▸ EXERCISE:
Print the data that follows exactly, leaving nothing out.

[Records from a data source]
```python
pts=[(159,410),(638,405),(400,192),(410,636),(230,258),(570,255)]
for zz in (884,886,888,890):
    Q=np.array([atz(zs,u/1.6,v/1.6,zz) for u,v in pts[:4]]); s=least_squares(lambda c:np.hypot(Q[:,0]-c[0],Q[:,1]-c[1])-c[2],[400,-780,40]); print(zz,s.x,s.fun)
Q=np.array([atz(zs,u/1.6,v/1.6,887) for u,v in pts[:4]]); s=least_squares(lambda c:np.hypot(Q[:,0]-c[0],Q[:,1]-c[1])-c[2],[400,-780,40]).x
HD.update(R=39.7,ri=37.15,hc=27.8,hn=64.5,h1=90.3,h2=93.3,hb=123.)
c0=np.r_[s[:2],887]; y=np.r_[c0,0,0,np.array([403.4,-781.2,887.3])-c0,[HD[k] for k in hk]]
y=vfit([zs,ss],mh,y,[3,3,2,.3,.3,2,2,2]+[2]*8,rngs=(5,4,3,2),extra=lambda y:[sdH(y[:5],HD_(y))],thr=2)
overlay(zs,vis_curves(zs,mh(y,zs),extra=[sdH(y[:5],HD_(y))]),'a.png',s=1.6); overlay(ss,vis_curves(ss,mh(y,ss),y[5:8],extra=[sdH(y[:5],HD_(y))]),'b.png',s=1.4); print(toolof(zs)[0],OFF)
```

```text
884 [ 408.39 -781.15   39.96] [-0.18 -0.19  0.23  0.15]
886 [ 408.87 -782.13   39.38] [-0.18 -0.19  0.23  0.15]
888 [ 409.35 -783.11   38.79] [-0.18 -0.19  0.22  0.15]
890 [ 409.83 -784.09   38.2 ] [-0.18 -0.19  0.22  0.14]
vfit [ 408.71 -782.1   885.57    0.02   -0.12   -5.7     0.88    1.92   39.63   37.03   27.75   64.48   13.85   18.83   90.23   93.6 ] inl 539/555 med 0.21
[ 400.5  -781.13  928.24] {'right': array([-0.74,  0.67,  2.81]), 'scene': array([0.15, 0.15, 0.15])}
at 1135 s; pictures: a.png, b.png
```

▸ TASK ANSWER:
```python
pts=[(159,410),(638,405),(400,192),(410,636),(230,258),(570,255)]
for zz in (884,886,888,890):
    Q=np.array([atz(zs,u/1.6,v/1.6,zz) for u,v in pts[:4]]); s=least_squares(lambda c:np.hypot(Q[:,0]-c[0],Q[:,1]-c[1])-c[2],[400,-780,40]); print(zz,s.x,s.fun)
Q=np.array([atz(zs,u/1.6,v/1.6,887) for u,v in pts[:4]]); s=least_squares(lambda c:np.hypot(Q[:,0]-c[0],Q[:,1]-c[1])-c[2],[400,-780,40]).x
HD.update(R=39.7,ri=37.15,hc=27.8,hn=64.5,h1=90.3,h2=93.3,hb=123.)
c0=np.r_[s[:2],887]; y=np.r_[c0,0,0,np.array([403.4,-781.2,887.3])-c0,[HD[k] for k in hk]]
y=vfit([zs,ss],mh,y,[3,3,2,.3,.3,2,2,2]+[2]*8,rngs=(5,4,3,2),extra=lambda y:[sdH(y[:5],HD_(y))],thr=2)
overlay(zs,vis_curves(zs,mh(y,zs),extra=[sdH(y[:5],HD_(y))]),'a.png',s=1.6); overlay(ss,vis_curves(ss,mh(y,ss),y[5:8],extra=[sdH(y[:5],HD_(y))]),'b.png',s=1.4); print(toolof(zs)[0],OFF)
```

```text
884 [ 408.39 -781.15   39.96] [-0.18 -0.19  0.23  0.15]
886 [ 408.87 -782.13   39.38] [-0.18 -0.19  0.23  0.15]
888 [ 409.35 -783.11   38.79] [-0.18 -0.19  0.22  0.15]
890 [ 409.83 -784.09   38.2 ] [-0.18 -0.19  0.22  0.14]
vfit [ 408.71 -782.1   885.57    0.02   -0.12   -5.7     0.88    1.92   39.63   37.03   27.75   64.48   13.85   18.83   90.23   93.6 ] inl 539/555 med 0.21
[ 400.5  -781.13  928.24] {'right': array([-0.74,  0.67,  2.81]), 'scene': array([0.15, 0.15, 0.15])}
at 1135 s; pictures: a.png, b.png
```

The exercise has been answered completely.